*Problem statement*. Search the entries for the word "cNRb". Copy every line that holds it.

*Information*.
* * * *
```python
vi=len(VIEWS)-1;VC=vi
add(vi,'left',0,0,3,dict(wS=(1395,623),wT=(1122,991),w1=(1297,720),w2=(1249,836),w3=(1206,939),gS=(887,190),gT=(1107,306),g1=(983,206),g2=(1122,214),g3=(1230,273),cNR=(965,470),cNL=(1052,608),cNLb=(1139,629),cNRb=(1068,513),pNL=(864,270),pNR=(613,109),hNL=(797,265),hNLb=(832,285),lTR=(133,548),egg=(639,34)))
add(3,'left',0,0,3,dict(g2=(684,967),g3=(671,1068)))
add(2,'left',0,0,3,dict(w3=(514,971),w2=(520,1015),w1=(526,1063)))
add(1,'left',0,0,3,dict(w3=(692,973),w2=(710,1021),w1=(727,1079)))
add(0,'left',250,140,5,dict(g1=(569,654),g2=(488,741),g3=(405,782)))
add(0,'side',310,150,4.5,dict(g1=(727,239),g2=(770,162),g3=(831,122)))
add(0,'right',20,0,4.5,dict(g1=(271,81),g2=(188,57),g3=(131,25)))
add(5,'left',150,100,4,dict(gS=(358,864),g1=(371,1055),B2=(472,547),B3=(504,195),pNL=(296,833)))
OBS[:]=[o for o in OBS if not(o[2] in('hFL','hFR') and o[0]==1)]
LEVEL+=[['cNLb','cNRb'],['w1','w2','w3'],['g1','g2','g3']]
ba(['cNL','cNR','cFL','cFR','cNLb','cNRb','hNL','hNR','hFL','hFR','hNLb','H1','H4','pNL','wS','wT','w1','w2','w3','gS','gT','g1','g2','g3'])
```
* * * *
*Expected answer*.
add(vi,'left',0,0,3,dict(wS=(1395,623),wT=(1122,991),w1=(1297,720),w2=(1249,836),w3=(1206,939),gS=(887,190),gT=(1107,306),g1=(983,206),g2=(1122,214),g3=(1230,273),cNR=(965,470),cNL=(1052,608),cNLb=(1139,629),cNRb=(1068,513),pNL=(864,270),pNR=(613,109),hNL=(797,265),hNLb=(832,285),lTR=(133,548),egg=(639,34)))
LEVEL+=[['cNLb','cNRb'],['w1','w2','w3'],['g1','g2','g3']]
ba(['cNL','cNR','cFL','cFR','cNLb','cNRb','hNL','hNR','hFL','hFR','hNLb','H1','H4','pNL','wS','wT','w1','w2','w3','gS','gT','g1','g2','g3'])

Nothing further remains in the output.